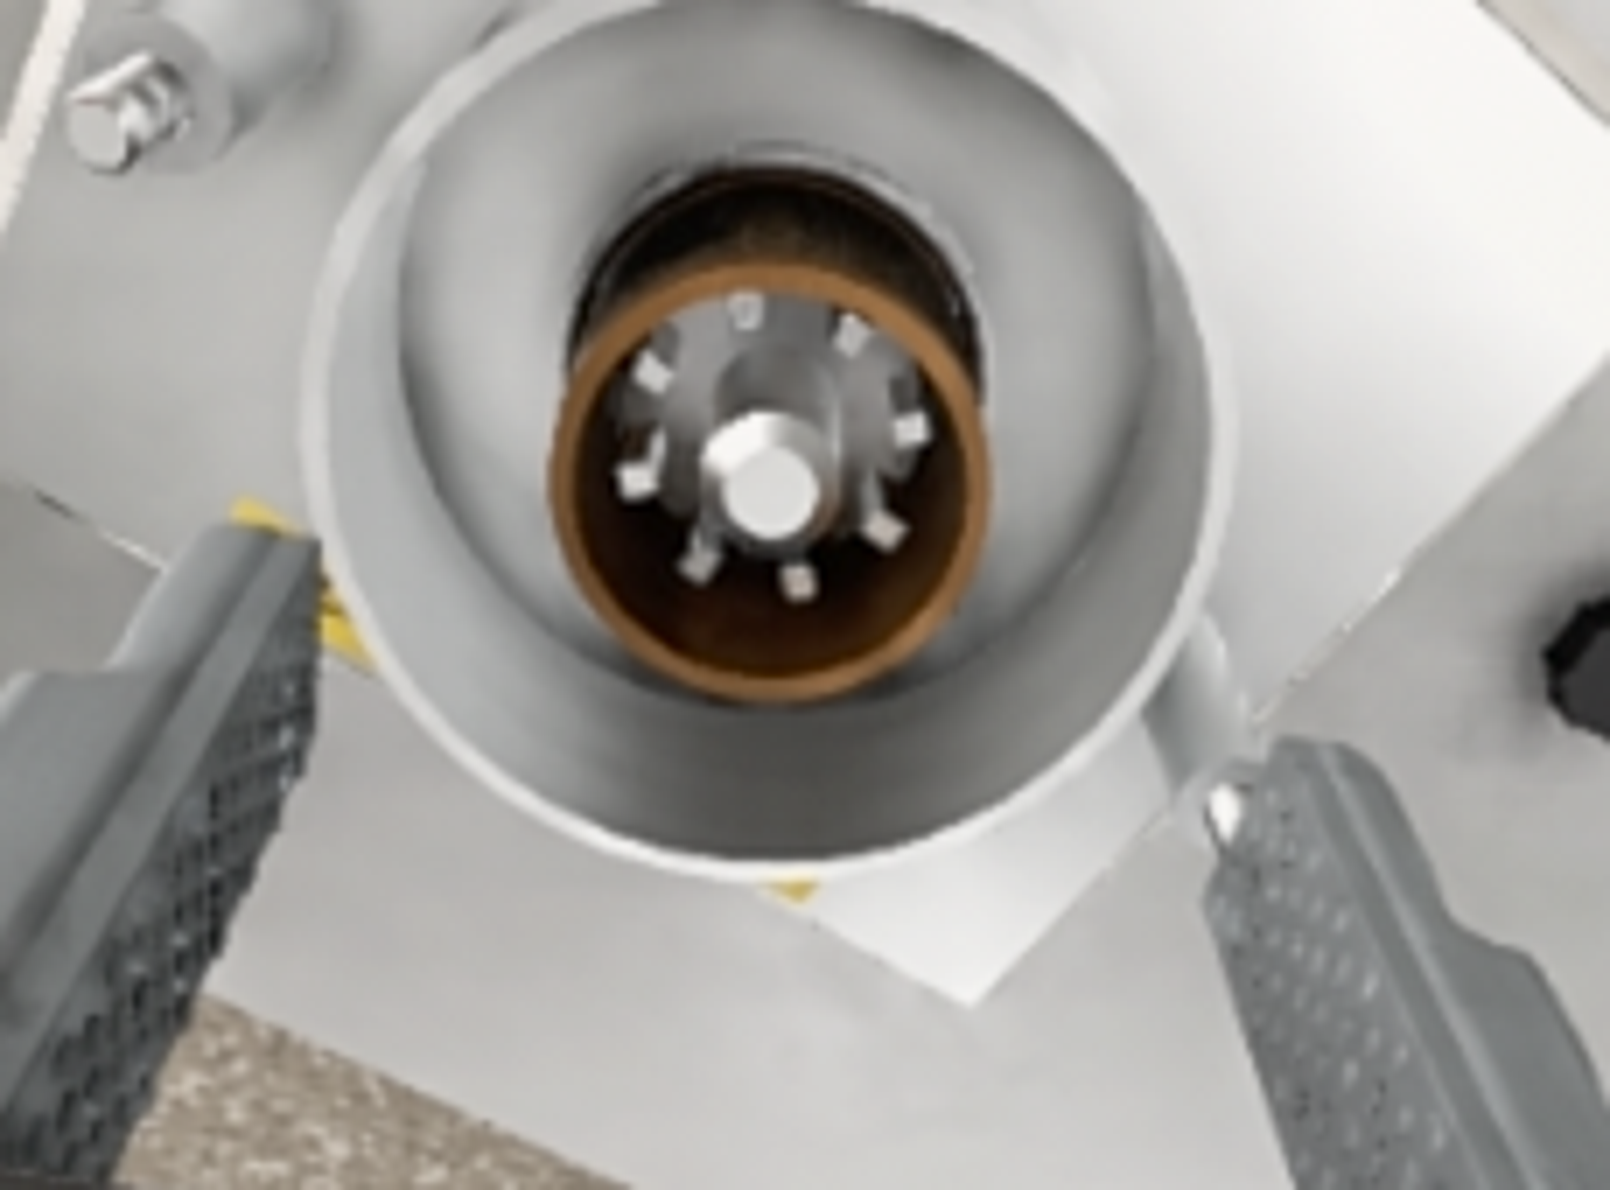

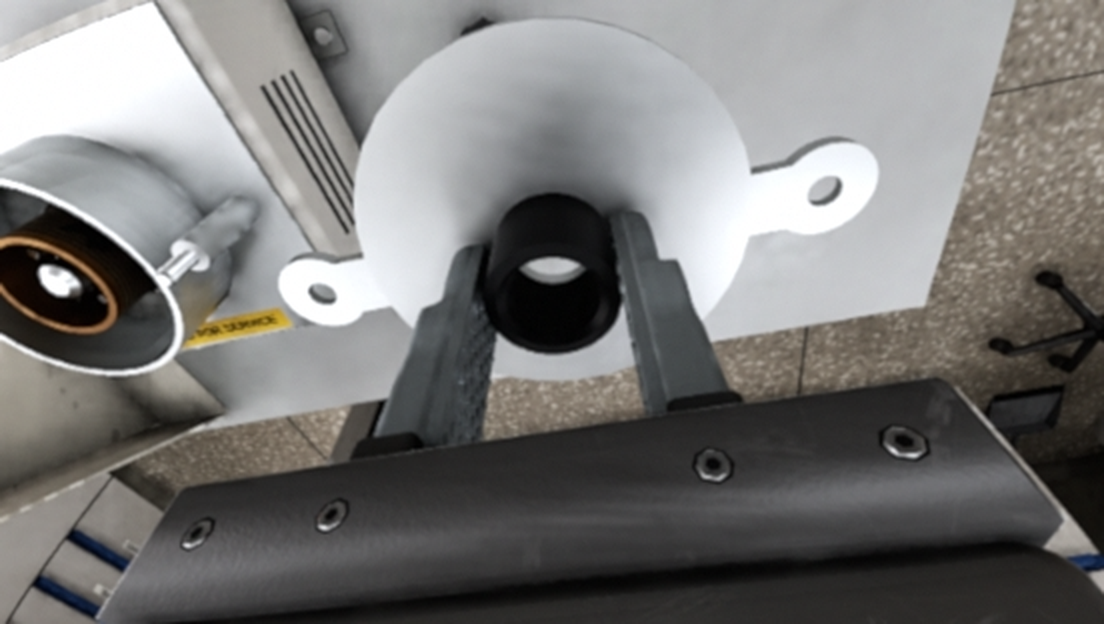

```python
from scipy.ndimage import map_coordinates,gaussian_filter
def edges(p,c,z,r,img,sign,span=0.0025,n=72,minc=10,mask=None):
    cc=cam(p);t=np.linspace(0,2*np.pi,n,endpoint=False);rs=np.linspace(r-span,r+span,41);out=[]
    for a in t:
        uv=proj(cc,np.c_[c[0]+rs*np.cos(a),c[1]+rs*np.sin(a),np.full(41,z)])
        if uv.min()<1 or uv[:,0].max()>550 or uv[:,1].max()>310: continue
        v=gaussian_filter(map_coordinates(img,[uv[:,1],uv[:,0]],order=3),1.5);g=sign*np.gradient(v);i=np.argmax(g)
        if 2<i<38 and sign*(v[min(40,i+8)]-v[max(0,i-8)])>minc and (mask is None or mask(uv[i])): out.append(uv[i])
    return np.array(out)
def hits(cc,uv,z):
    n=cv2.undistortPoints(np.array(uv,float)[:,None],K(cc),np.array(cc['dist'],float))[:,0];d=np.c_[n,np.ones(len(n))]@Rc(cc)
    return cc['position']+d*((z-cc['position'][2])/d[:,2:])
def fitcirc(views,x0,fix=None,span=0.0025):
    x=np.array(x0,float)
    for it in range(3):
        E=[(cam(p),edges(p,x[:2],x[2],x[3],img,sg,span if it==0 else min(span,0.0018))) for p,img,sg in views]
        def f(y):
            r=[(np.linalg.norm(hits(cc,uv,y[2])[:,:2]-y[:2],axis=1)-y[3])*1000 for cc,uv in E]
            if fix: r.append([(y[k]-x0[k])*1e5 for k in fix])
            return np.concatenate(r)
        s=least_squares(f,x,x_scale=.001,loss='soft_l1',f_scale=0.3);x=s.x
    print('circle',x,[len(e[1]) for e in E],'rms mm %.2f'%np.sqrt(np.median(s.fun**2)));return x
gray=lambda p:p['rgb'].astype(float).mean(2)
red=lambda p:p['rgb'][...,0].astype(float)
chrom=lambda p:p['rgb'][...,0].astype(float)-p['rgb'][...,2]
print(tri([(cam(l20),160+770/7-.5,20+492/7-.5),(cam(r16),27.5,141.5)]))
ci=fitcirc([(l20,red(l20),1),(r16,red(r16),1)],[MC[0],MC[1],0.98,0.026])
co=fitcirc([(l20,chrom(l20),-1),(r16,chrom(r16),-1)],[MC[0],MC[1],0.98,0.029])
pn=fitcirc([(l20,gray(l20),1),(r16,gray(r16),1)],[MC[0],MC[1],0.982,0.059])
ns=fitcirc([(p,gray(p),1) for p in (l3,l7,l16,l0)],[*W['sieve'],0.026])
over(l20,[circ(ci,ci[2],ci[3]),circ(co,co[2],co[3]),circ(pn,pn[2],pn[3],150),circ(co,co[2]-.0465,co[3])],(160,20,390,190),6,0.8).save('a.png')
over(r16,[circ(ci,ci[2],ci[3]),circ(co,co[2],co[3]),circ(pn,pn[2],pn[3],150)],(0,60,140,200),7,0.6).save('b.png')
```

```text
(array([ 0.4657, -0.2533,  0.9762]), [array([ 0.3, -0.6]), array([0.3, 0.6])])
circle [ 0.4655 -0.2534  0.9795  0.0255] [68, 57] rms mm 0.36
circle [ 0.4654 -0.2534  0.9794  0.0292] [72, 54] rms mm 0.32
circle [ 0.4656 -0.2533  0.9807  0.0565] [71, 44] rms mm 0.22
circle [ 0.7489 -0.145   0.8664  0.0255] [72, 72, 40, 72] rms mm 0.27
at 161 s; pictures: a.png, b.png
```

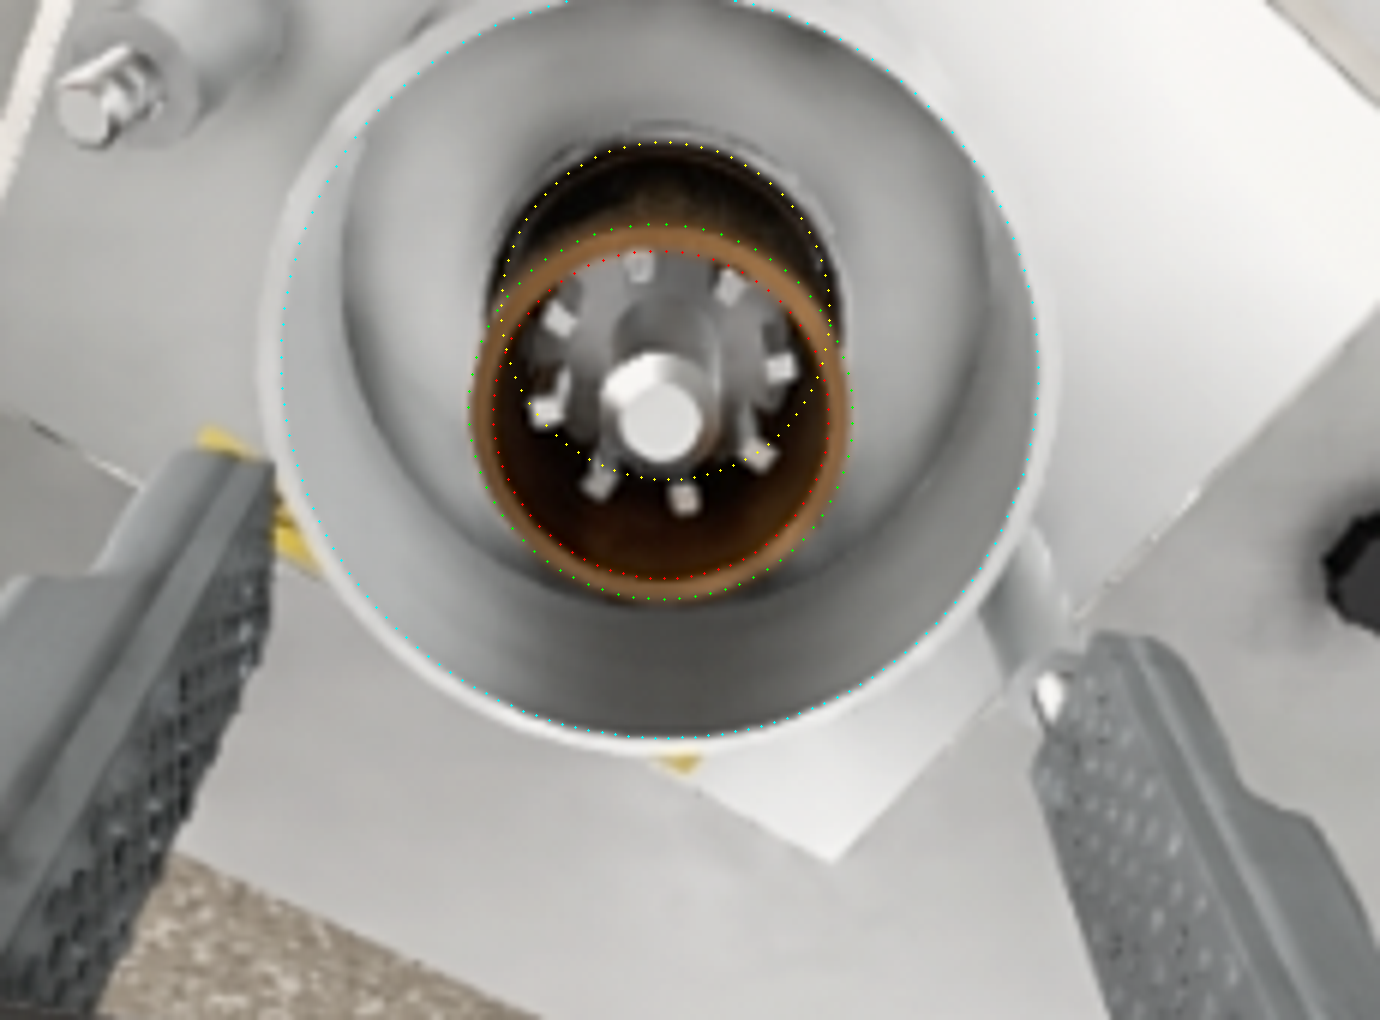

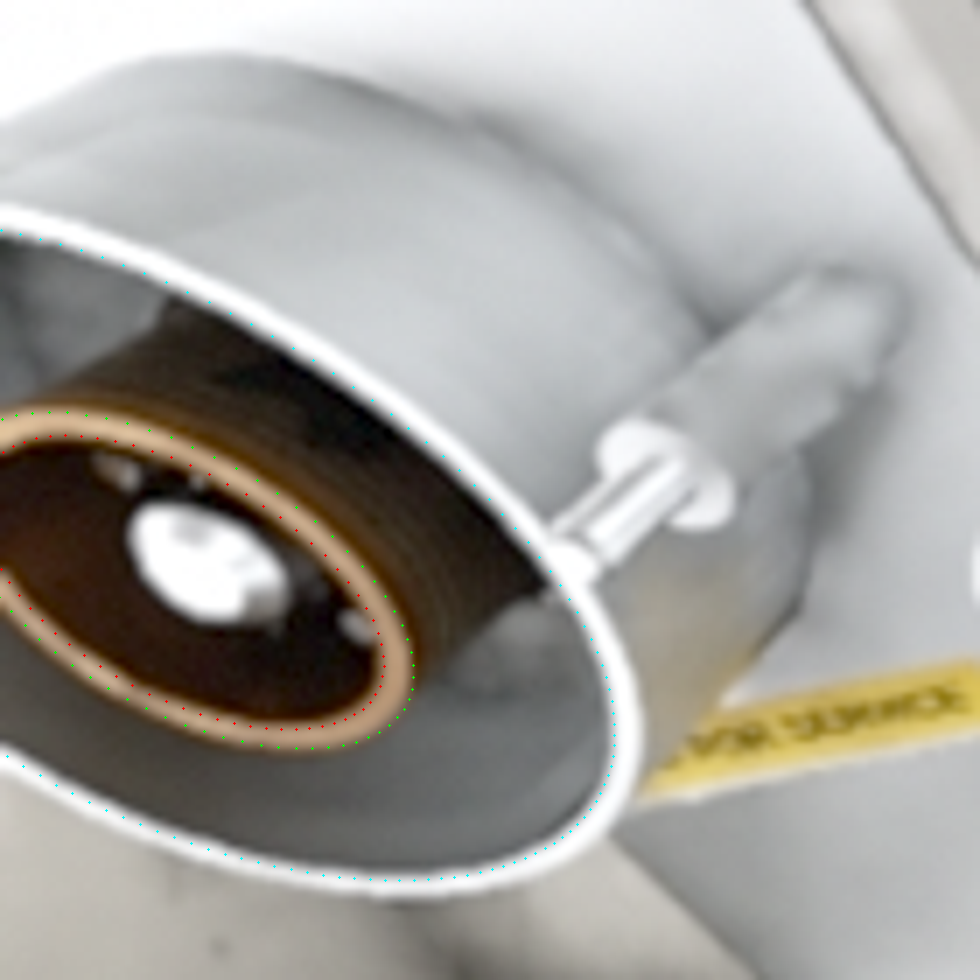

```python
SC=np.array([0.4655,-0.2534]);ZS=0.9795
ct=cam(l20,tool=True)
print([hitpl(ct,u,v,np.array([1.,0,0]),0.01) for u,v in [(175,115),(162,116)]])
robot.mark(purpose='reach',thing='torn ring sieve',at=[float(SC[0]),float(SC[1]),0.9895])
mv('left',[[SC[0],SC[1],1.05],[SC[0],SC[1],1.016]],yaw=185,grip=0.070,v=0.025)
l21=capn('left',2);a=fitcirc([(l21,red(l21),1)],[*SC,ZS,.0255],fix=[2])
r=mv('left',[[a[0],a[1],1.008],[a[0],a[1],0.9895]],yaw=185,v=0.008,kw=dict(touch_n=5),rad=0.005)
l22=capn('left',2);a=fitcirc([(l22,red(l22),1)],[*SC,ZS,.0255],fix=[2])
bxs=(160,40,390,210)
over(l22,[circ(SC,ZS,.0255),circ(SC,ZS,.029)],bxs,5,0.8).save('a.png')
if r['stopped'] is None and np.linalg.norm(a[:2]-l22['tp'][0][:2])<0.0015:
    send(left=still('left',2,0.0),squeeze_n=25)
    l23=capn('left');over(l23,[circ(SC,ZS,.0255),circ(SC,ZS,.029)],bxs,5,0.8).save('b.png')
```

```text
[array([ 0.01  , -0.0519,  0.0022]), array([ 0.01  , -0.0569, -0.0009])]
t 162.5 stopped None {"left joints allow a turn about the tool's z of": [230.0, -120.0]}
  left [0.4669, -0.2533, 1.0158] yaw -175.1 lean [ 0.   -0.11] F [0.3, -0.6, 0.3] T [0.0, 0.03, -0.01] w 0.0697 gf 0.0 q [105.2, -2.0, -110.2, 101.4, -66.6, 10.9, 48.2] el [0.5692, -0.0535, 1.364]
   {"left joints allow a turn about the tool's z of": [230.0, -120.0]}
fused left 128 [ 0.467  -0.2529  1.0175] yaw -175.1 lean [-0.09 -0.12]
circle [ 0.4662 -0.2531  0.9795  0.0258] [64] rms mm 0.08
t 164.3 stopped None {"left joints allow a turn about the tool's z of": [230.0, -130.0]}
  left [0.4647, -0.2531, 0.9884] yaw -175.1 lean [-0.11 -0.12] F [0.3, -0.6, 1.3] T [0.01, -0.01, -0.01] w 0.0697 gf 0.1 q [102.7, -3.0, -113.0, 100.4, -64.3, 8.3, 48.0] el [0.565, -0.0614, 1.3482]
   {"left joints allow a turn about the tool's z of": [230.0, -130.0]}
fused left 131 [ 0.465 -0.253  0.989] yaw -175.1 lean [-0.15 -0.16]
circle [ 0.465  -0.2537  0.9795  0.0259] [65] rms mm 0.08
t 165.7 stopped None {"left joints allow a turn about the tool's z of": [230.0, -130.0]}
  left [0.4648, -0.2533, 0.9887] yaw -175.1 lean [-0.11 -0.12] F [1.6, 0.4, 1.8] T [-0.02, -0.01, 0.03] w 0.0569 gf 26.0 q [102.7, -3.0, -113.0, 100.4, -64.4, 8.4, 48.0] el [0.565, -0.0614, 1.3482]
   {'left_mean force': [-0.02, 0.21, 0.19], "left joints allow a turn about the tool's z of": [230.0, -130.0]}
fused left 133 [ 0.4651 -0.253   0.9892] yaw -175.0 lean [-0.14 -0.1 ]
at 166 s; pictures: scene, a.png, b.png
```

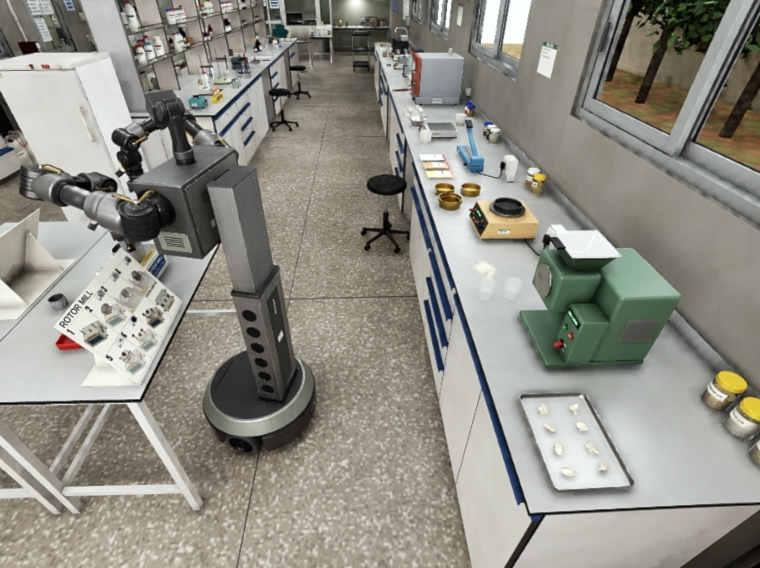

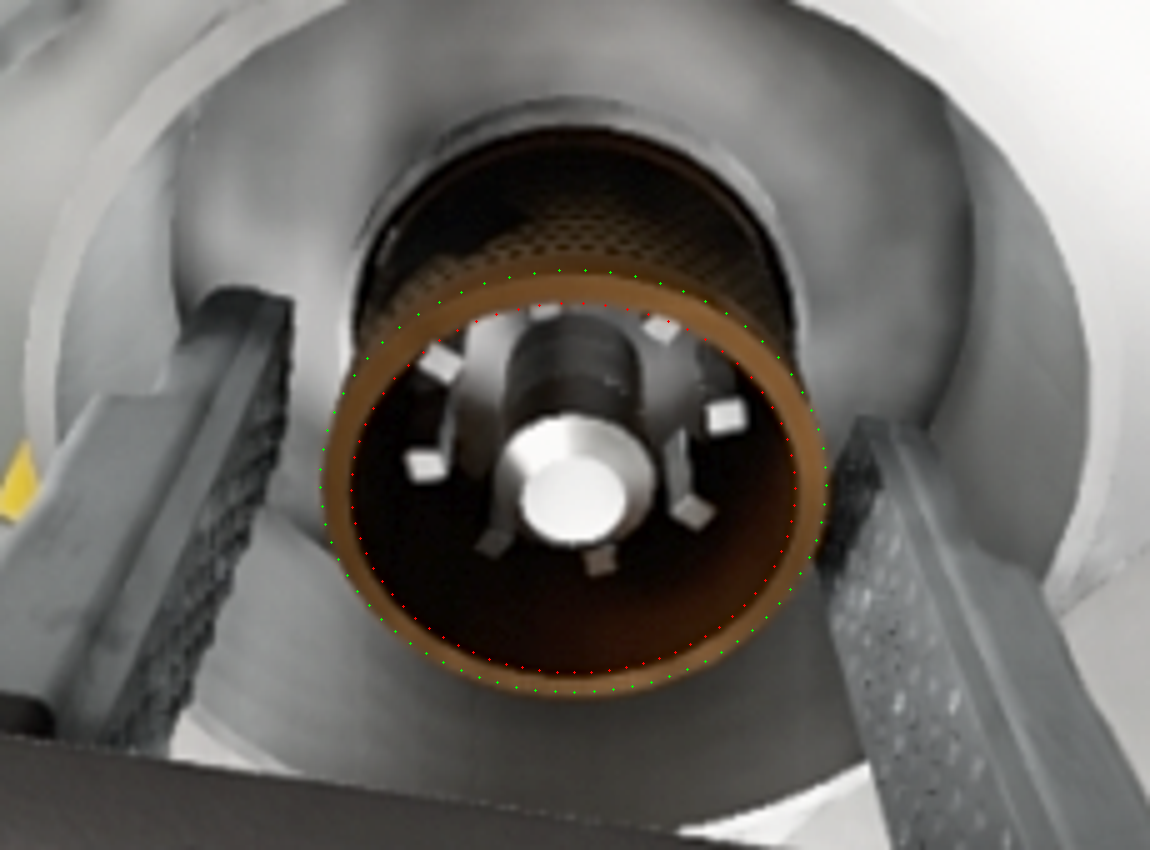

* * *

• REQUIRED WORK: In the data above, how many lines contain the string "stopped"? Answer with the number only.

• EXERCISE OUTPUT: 4